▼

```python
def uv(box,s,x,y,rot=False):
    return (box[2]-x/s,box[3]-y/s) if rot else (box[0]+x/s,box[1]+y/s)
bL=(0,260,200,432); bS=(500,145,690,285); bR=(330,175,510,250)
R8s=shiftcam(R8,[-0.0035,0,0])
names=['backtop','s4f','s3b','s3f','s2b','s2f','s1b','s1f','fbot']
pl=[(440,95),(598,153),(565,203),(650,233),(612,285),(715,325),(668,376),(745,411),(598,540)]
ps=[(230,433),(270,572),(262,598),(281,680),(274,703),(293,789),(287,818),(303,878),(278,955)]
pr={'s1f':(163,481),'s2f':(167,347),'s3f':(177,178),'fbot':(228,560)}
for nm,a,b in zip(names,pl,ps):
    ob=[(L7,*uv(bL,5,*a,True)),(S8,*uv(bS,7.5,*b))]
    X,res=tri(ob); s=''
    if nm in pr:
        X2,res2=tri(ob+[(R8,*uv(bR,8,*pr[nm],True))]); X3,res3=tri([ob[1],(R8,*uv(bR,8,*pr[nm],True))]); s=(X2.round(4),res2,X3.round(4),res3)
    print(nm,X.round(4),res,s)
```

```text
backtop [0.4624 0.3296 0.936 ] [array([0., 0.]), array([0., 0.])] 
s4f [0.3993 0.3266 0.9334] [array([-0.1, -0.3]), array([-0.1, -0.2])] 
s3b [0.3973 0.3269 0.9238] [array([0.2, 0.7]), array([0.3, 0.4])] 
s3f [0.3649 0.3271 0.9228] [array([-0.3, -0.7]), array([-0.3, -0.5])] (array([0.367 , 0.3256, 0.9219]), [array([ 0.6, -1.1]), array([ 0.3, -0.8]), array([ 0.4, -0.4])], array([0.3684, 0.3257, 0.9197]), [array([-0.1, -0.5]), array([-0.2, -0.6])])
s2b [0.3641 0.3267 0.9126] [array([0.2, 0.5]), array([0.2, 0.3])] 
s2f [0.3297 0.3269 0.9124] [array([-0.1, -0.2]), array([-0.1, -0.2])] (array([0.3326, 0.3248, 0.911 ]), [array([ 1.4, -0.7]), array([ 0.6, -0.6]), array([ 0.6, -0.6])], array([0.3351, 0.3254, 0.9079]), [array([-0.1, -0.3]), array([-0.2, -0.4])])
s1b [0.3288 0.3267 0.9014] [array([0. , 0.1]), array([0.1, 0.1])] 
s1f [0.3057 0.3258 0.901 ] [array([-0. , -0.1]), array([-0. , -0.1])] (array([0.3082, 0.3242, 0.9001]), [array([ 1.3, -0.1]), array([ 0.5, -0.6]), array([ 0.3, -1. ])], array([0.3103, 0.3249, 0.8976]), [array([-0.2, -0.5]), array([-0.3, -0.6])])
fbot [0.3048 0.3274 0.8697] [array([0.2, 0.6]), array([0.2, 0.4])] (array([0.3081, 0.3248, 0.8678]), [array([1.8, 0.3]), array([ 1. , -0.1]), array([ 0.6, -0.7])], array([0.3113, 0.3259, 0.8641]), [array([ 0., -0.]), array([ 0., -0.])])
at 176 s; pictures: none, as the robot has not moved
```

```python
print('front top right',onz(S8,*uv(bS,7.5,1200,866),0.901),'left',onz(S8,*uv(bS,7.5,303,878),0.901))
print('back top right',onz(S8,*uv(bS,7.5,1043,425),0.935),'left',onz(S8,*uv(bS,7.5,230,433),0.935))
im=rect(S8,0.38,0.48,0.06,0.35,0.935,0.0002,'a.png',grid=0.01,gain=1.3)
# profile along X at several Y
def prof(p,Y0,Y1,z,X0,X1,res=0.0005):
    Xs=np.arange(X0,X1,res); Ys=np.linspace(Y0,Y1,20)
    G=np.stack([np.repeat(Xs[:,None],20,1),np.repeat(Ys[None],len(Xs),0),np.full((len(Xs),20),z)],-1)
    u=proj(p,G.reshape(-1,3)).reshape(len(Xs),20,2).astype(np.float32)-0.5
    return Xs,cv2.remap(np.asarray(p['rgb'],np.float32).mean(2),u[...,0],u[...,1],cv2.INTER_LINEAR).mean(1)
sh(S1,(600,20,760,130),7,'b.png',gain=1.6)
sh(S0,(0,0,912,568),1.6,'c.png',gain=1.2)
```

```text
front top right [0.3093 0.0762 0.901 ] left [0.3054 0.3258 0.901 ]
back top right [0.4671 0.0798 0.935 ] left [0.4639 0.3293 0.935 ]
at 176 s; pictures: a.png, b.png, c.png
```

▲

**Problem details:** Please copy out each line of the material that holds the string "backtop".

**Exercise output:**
names=['backtop','s4f','s3b','s3f','s2b','s2f','s1b','s1f','fbot']
backtop [0.4624 0.3296 0.936 ] [array([0., 0.]), array([0., 0.])] 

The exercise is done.